Getty Images

Community Broadband Programs Bring Telehealth to Underserved Populations

In a new podcast, Craig Settles explains how underserved populations can gain access to telehealth and other resources through the development of community broadband programs.

The key to telehealth expansion in underserved communities, says Craig Settles, may very well be the development of community broadband programs.

Settles, a broadband and telehealth consultant, says both urban and rural areas struggle to access reliable broadband, the foundation on which connected health programs are built. With that access controlled in large part by corporations, it’s important to develop community partnerships that give underserved residents an opportunity to schooling, library services and healthcare.

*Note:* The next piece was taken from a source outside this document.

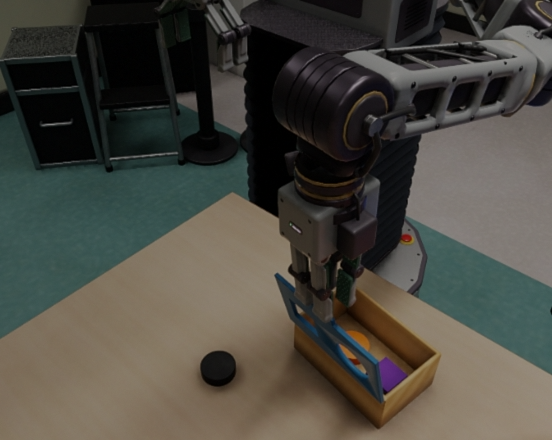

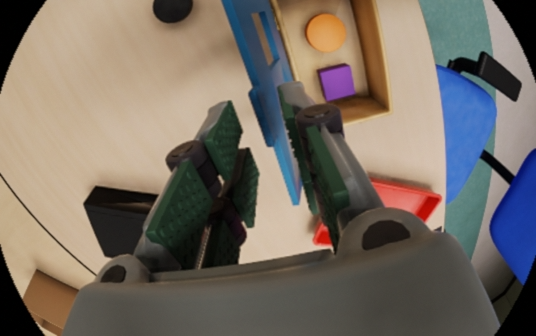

“There are segments of the country that (broadband providers) do not consider worth their time,” he says. But a community broadband program will pool resources and create access points, and “having all those access points enables them to provide services” to people at home, or at alternative locations.

Listen to the full podcast to hear more details for turning social determinants of health data into action. And don’t forget to subscribe on iTunesSpotify, or Google Podcasts.

Settles, who says telehealth saved his life when he suffered a stroke on a weekend several years ago, was a recent guest of Xtelligent Healthcare Media’s Healthcare Strategies podcast series. His support for community broadband is evidenced in a pilot telehealth program he recently launched in Cleveland and 10 other cities.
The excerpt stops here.